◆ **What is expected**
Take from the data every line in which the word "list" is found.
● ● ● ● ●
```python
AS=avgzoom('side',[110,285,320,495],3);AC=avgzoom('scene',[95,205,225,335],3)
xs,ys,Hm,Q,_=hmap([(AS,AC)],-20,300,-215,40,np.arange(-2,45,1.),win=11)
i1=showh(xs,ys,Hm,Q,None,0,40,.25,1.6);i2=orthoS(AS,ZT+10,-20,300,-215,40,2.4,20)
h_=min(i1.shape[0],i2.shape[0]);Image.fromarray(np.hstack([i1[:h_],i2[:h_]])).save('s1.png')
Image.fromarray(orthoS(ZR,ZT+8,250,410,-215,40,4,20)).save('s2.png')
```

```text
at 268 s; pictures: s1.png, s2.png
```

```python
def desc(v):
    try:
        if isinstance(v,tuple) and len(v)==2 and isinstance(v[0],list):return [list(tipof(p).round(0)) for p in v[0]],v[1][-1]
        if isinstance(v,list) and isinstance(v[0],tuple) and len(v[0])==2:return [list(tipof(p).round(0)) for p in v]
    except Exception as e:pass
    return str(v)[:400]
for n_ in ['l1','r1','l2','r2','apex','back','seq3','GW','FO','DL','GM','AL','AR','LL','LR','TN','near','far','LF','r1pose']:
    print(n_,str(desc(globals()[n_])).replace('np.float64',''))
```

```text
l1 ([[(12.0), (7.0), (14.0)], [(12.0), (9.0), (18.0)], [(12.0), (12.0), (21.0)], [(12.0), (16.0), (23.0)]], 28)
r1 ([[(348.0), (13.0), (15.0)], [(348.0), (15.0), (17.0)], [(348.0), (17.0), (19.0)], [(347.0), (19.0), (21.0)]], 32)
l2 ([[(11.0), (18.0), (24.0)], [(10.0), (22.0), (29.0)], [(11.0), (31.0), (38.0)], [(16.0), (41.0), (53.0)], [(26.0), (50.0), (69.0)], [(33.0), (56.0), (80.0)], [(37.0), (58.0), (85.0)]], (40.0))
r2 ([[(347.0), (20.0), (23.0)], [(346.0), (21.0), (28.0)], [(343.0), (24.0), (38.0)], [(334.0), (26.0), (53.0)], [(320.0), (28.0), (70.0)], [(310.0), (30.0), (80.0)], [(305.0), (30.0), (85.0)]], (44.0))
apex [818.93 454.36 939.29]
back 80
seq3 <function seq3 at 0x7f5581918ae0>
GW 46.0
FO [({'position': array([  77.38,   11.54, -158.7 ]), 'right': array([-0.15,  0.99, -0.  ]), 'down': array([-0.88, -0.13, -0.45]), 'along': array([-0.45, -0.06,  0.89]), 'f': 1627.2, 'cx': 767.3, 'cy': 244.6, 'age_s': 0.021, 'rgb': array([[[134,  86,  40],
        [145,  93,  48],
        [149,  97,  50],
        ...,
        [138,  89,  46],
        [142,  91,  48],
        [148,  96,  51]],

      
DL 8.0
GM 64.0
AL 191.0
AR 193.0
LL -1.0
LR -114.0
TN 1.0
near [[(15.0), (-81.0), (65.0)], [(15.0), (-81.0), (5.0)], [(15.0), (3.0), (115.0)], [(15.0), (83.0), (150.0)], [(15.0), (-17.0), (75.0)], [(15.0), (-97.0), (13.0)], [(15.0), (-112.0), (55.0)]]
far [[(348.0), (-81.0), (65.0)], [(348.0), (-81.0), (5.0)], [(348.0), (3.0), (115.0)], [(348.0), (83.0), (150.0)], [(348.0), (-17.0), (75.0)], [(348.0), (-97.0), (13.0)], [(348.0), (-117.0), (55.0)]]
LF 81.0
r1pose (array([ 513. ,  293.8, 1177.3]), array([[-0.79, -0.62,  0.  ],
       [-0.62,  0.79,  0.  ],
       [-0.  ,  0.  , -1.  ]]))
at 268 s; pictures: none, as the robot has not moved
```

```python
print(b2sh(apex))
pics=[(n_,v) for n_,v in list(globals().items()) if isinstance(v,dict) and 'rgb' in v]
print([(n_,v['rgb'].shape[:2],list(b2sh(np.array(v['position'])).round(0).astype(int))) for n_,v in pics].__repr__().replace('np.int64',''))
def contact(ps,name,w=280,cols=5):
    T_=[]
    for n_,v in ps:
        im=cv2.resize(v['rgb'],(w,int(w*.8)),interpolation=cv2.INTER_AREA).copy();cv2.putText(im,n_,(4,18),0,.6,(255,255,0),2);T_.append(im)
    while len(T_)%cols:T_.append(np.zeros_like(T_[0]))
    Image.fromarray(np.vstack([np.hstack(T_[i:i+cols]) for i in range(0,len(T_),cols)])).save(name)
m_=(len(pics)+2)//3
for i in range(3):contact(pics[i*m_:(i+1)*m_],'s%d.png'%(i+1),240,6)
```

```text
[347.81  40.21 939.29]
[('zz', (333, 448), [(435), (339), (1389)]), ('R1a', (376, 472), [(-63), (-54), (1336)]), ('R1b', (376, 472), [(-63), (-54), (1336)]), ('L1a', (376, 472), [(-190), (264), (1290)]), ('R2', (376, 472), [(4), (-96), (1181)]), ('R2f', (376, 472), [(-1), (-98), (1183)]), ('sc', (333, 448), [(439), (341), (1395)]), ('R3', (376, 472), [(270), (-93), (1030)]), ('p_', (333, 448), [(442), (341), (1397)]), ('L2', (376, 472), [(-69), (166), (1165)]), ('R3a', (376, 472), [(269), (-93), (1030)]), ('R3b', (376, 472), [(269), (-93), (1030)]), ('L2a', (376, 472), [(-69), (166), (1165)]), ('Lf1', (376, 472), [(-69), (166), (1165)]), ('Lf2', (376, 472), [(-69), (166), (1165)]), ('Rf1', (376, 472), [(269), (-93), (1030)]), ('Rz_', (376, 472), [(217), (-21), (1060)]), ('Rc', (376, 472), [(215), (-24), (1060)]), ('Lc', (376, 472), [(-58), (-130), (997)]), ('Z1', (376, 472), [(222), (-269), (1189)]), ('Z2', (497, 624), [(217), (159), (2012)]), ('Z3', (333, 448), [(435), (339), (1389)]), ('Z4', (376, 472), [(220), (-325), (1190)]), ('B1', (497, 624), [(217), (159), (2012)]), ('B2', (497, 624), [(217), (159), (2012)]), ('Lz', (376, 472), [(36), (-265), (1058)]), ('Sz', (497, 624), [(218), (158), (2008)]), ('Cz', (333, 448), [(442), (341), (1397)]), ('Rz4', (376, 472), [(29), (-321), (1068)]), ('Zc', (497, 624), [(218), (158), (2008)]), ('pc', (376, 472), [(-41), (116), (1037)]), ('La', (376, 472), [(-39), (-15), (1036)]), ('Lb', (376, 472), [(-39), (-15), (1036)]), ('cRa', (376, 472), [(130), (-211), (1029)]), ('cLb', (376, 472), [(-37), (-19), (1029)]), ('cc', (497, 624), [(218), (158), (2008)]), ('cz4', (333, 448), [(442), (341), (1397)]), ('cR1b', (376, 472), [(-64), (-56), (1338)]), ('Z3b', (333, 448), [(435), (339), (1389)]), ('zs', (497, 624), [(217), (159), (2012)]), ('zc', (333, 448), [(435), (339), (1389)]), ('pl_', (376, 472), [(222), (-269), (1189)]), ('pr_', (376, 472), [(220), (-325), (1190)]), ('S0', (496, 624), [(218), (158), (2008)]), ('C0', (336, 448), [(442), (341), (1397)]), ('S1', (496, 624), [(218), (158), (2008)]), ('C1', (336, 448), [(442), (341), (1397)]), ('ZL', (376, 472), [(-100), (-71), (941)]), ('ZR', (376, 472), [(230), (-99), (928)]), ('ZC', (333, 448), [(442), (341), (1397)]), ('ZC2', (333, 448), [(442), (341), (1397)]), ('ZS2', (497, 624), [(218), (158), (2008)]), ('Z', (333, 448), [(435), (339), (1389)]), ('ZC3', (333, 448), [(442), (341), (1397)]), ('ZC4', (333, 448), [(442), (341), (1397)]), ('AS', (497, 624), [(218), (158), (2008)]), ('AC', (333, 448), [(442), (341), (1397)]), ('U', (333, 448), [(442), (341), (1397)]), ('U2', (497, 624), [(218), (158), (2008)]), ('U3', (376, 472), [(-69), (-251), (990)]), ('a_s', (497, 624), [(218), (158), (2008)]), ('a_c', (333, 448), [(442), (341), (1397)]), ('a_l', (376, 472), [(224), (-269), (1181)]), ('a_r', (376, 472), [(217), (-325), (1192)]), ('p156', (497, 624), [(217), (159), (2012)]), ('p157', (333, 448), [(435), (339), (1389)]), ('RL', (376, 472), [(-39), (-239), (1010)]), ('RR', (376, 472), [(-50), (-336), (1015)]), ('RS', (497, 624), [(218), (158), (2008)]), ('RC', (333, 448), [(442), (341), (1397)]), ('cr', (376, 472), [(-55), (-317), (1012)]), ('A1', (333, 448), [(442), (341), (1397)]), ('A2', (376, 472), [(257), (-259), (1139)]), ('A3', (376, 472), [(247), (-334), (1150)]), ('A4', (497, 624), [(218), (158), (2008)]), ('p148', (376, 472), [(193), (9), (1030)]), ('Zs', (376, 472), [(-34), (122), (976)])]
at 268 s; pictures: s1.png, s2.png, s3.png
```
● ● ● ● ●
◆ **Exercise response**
        if isinstance(v,tuple) and len(v)==2 and isinstance(v[0],list):return [list(tipof(p).round(0)) for p in v[0]],v[1][-1]
        if isinstance(v,list) and isinstance(v[0],tuple) and len(v[0])==2:return [list(tipof(p).round(0)) for p in v]
pics=[(n_,v) for n_,v in list(globals().items()) if isinstance(v,dict) and 'rgb' in v]
print([(n_,v['rgb'].shape[:2],list(b2sh(np.array(v['position'])).round(0).astype(int))) for n_,v in pics].__repr__().replace('np.int64',''))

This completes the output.